Evening all
Well the day has finally arrived, ds1 has his ASD assessment tomorrow. Have found out they are planning to do the ADOS with him as well as 1-1's with the Clinical Psych and OT. Our lovely EP will be there to support us and from what I've been told, they think it will be fairly short thanks to the wealth of reports and input they've already received from various professionals.
Ds has had a terrible weekend, lots of tic-ing, and stimming, constant movement and pretty much away with the faries much of the time. I think that's down to him getting himself all over-excited about dd's 2nd birthday yesterday, which was totally unnecessary, as she wasn't having a party. Friend of ours who came to stay last night and coincidentially is a learning mentor working with children with EB and ASD says he has never seen him like this before.
Sod's law would have it that he wakes up in a good mood tomorrow in the knowledge that he has the day of school and then employs every coping strategy under the sun to bamboozle the experts. 

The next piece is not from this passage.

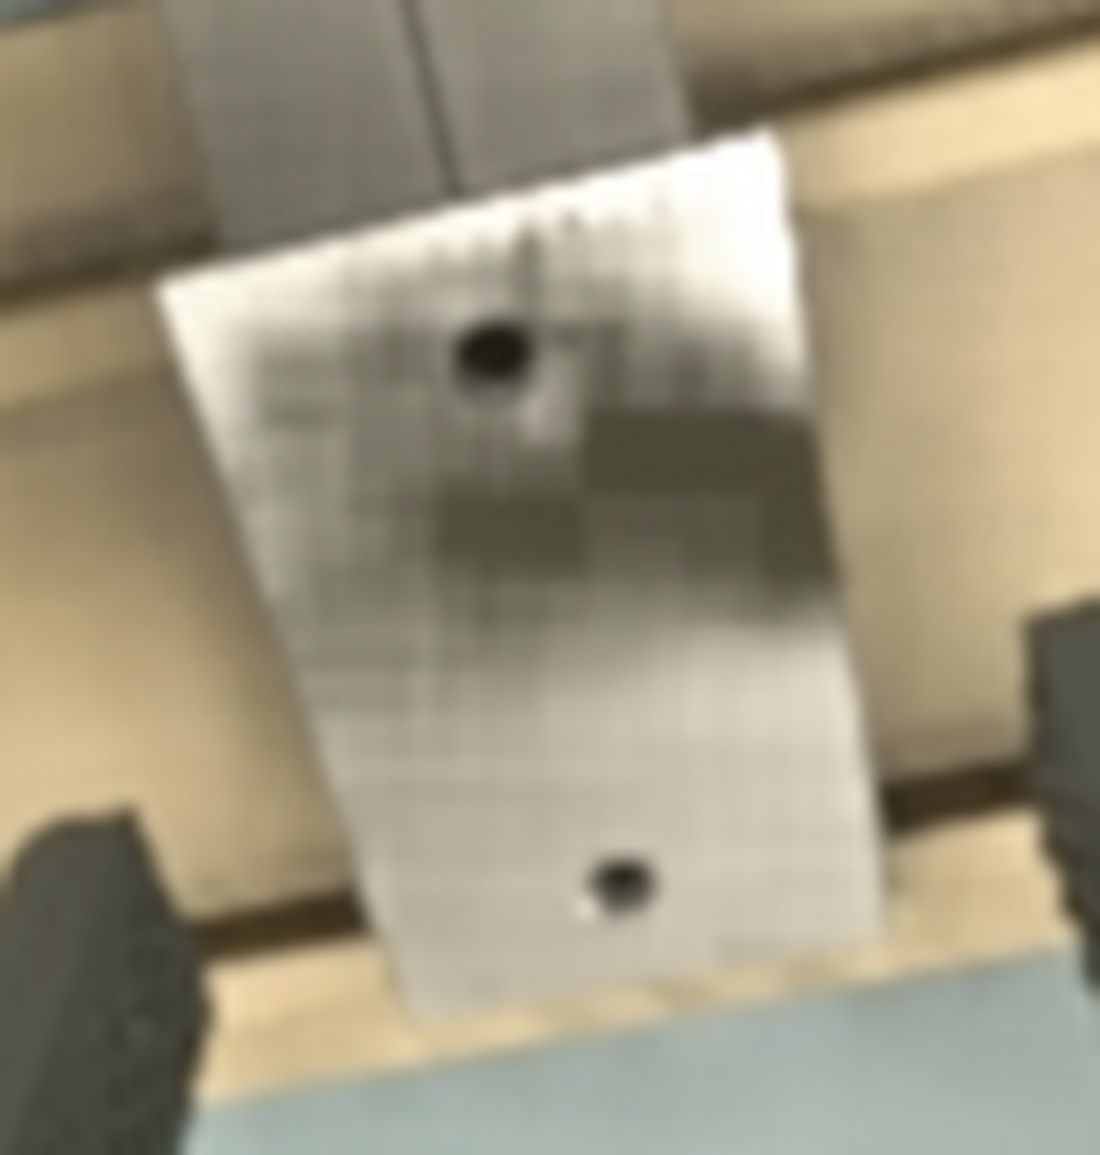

We had an 'incident' earlier this evening when he was caught stealing sweets from the treat jar. He lied - of course - and tried to tell me he'd just knocked the jar, but eventually after a talk about how bad it is to lie (for the 20,000th time) he relented and admitted it. Not one jot of remorse though, simply couldn't get why its stealing to take sweets from the jar without permission when he's allowed them when I give them to him.

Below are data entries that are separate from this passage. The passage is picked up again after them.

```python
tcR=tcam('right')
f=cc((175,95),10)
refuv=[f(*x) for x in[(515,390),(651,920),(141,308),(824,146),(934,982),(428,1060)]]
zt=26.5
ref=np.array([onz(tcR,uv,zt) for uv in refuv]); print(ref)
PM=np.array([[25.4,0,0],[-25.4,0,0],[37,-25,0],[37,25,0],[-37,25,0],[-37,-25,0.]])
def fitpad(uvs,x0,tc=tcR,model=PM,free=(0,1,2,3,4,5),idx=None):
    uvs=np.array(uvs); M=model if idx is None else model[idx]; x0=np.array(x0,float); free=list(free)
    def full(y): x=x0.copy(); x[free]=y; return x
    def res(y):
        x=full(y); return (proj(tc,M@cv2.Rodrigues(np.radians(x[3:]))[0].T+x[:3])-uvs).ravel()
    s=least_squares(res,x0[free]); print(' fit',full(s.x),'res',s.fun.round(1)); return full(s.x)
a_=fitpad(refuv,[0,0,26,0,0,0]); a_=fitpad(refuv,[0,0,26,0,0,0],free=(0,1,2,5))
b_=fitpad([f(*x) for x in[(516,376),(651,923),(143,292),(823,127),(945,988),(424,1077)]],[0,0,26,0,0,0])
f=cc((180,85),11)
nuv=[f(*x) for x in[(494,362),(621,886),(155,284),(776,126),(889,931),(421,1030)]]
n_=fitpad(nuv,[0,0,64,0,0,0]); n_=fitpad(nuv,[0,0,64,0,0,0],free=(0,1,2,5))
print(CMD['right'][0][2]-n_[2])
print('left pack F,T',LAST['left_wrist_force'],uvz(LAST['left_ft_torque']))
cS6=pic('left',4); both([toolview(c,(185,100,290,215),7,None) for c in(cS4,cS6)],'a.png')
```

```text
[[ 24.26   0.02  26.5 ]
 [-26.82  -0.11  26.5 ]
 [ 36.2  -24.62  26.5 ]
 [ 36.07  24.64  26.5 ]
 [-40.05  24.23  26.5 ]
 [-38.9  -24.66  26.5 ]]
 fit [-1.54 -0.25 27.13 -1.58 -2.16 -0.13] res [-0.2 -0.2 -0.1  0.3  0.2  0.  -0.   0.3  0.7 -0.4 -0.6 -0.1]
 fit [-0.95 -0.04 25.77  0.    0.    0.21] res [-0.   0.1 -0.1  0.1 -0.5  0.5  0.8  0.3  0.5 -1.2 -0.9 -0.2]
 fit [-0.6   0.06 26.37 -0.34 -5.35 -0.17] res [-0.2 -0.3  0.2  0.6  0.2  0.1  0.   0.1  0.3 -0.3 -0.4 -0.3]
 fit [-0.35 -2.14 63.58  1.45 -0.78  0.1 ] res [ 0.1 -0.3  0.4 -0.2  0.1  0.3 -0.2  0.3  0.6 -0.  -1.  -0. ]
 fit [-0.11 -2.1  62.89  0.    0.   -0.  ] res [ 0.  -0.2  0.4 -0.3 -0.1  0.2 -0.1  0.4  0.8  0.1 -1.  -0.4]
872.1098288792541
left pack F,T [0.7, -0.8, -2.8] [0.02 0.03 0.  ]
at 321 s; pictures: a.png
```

This all led into a huge long upset about how he doesn't understand us and we don't understand him and "Mummy I'm just really struggling at the moment - I, just can't understand anything". 
So we had a cuddle and a big long chat about how we understand that he's struggling, how different people struggle with different things and some people need additional help sometimes and thats ok. I also explained that that's why we are seeing the doctors tomorrow and why he's been working with his EP, to see if they can work out which things he struggles with and why and how we can help him with it all. I told him roughly what we expect to happen (just that there will be more than one doctor and they might want to talk to him without us, or perhaps with just one of us and might ask him to answer some questions and possibly carry out a few little tests) and that he is to just be himself and not try to be on his best behaviour or 'please' everyone, just be himself and be honest about what he's thinking and feeling. Also said, not to worry if there's anything he can't do, because it doesn't matter and that will also help the doctors to help him.
Was that wrong, should I have told him all that? I'm worrying about it now. I had mulled over the idea of not telling him what was going to happen, as I knew then he'd be more stressed and less likely to 'perform', but I couldn't do it to him. It didn't feel right to stress him out just so they could see him at his worst. Too late now I suppose.